私が作品を訪れた際、彼女のご家族がいらっしゃっていました。お母様、お父様、妹さん、お祖母様。作品の前にご家族が並び、記念撮影をされていました。その瞬間のことです。作品がよりプライベート性を帯び、力強くなりました。貴重な経験。なかなか無いと思います、こんな偶然。



またまた長くなってしまいました。Bankartレビューは3階を残すのみ。これもまた素敵な作品が多くて長文になりそうです。

「東京藝術大学先端芸術表現科 卒業・修了制作展2012」レビュー
Bankart 1F
Bankart 2F
Bankart 3F

※その他、2階の作品:
ゲームで震災に関する世界を経験できる西田陽美さんの作品。赤い玉がディスプレイ間を飛び越える映像の宇都緑さんの作品。男と女の区別がつかない二人の写真(恐らくどちらも女性)の小杉阿有子さんの作品。
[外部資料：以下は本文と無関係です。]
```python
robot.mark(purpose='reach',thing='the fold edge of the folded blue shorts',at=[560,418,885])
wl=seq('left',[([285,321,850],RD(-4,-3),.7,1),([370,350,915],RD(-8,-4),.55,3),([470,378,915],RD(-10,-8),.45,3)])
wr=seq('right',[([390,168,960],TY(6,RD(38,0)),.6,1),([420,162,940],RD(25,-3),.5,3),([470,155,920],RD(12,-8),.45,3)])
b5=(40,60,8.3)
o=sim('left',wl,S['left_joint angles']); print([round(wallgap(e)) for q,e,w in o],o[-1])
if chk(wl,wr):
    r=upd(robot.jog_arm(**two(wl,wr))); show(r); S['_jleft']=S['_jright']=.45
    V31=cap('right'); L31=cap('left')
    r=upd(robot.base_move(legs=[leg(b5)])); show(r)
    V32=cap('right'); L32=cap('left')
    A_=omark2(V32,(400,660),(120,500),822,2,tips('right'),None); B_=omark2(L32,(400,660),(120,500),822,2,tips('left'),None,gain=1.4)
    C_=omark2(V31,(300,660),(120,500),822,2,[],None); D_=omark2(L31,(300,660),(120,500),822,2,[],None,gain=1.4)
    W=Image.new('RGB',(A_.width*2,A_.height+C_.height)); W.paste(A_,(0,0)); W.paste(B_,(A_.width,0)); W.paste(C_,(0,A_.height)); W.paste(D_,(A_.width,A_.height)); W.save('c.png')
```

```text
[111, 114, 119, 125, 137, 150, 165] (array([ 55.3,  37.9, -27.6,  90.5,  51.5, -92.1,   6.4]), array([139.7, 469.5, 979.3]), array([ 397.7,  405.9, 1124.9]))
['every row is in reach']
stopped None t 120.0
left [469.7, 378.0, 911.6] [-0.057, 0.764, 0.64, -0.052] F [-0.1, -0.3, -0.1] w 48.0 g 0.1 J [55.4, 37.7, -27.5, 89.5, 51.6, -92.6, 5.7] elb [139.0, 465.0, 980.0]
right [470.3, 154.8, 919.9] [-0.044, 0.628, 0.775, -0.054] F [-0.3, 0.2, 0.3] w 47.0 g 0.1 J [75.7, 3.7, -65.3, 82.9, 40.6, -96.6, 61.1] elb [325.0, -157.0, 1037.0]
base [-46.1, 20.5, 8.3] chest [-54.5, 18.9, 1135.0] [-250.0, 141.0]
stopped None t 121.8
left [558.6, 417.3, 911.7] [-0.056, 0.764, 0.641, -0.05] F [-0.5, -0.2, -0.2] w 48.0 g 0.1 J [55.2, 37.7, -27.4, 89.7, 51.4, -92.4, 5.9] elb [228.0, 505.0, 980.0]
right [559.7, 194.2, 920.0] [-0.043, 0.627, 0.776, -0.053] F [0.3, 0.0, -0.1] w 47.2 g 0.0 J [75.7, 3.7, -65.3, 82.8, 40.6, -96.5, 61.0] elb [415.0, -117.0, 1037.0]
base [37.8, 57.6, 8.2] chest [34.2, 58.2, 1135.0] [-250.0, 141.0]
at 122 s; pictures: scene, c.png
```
新聞をモチーフにした李さんの作品。CGで合成された顔の写真の泉卓志さん。多様な視覚とサウンドスケープ、という論文展示の張世用さん。船、花崎草さん。高橋洋介さんはご自身でデザインされたパンフなどを展示。虹をつくるプロジェクトの上坂優衣子さん。尖閣諸島が沈む映像、潘逸舟さん。影の彫刻、知念ありささん。12歳の頃つくったモンスターを再構築した出水あすかさん。水鳥が飛び立つ清水なつみさん。美術の時間、足立真悠さん。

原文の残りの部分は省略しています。